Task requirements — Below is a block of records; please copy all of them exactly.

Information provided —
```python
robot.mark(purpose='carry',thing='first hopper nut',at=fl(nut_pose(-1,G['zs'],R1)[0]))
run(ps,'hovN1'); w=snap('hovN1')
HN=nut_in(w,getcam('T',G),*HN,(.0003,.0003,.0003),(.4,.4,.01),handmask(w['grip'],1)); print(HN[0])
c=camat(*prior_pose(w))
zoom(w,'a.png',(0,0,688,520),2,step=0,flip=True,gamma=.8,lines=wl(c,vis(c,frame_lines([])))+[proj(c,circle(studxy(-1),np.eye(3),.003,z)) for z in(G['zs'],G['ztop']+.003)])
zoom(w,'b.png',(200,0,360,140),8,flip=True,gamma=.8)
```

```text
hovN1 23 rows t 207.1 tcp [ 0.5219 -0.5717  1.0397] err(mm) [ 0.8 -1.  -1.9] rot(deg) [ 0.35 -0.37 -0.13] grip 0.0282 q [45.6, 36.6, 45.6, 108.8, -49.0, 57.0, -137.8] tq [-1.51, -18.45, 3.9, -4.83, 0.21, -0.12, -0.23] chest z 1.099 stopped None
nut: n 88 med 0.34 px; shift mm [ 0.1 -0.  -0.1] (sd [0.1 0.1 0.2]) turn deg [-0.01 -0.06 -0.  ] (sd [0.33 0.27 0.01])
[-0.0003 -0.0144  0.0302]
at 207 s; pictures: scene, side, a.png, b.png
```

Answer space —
```python
robot.mark(purpose='carry',thing='first hopper nut',at=fl(nut_pose(-1,G['zs'],R1)[0]))
run(ps,'hovN1'); w=snap('hovN1')
HN=nut_in(w,getcam('T',G),*HN,(.0003,.0003,.0003),(.4,.4,.01),handmask(w['grip'],1)); print(HN[0])
c=camat(*prior_pose(w))
zoom(w,'a.png',(0,0,688,520),2,step=0,flip=True,gamma=.8,lines=wl(c,vis(c,frame_lines([])))+[proj(c,circle(studxy(-1),np.eye(3),.003,z)) for z in(G['zs'],G['ztop']+.003)])
zoom(w,'b.png',(200,0,360,140),8,flip=True,gamma=.8)
```

```text
hovN1 23 rows t 207.1 tcp [ 0.5219 -0.5717  1.0397] err(mm) [ 0.8 -1.  -1.9] rot(deg) [ 0.35 -0.37 -0.13] grip 0.0282 q [45.6, 36.6, 45.6, 108.8, -49.0, 57.0, -137.8] tq [-1.51, -18.45, 3.9, -4.83, 0.21, -0.12, -0.23] chest z 1.099 stopped None
nut: n 88 med 0.34 px; shift mm [ 0.1 -0.  -0.1] (sd [0.1 0.1 0.2]) turn deg [-0.01 -0.06 -0.  ] (sd [0.33 0.27 0.01])
[-0.0003 -0.0144  0.0302]
at 207 s; pictures: scene, side, a.png, b.png
```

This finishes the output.